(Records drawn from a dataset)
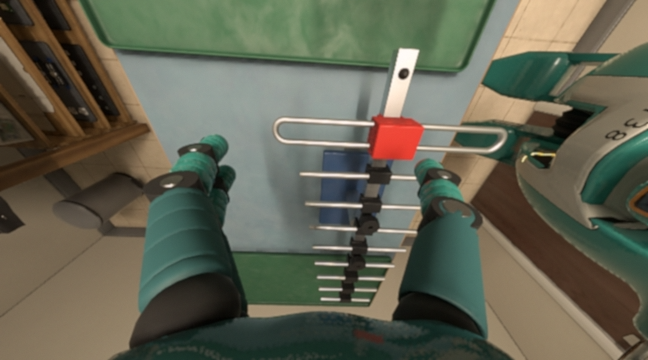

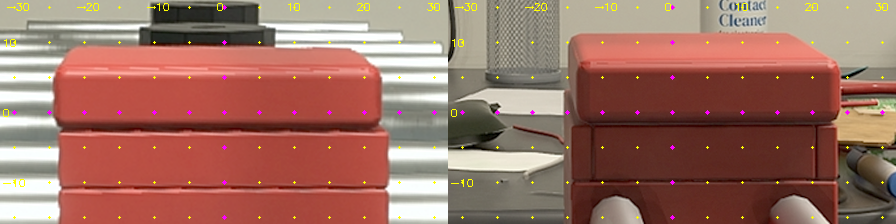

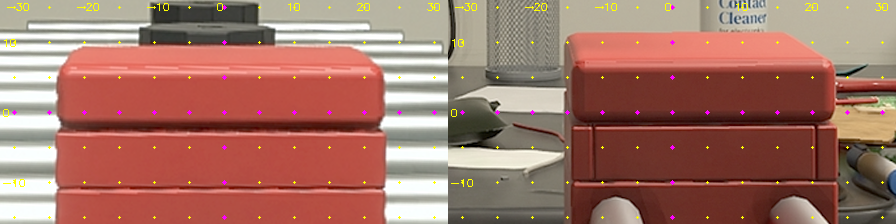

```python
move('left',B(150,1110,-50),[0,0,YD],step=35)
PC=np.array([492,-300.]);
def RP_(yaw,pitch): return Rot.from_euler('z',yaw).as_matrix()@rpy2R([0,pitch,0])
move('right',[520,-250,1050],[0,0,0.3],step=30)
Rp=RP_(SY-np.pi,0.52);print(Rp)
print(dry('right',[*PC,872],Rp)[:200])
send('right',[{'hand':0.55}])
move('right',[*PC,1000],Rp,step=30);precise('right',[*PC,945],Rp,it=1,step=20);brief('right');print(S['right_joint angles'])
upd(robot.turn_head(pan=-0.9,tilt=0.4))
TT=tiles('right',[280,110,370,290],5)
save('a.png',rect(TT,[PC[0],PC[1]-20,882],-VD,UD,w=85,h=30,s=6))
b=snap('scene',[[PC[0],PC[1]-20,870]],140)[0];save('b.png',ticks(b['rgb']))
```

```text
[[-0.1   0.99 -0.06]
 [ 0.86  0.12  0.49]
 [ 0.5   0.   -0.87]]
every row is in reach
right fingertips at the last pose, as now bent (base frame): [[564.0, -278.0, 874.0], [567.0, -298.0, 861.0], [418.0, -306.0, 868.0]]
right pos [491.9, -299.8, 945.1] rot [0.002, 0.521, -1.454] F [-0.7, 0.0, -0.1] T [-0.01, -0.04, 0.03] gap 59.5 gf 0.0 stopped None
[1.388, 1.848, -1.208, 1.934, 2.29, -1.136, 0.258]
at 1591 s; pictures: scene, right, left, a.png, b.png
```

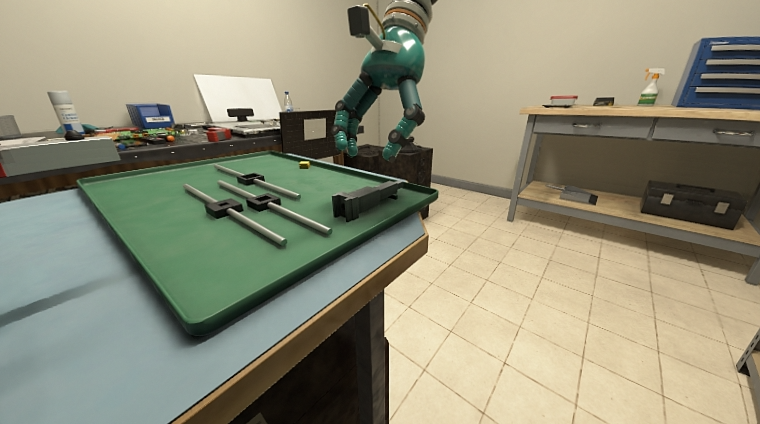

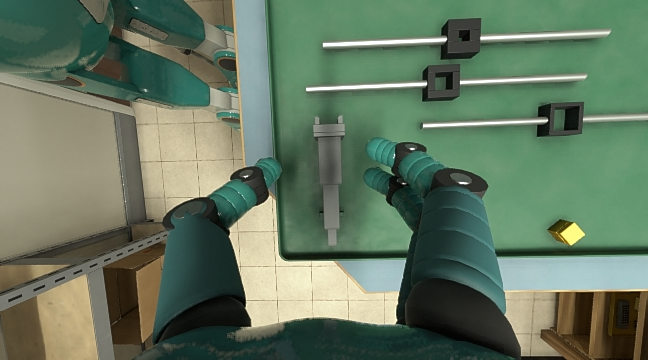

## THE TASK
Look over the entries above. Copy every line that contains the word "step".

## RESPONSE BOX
move('left',B(150,1110,-50),[0,0,YD],step=35)
move('right',[520,-250,1050],[0,0,0.3],step=30)
move('right',[*PC,1000],Rp,step=30);precise('right',[*PC,945],Rp,it=1,step=20);brief('right');print(S['right_joint angles'])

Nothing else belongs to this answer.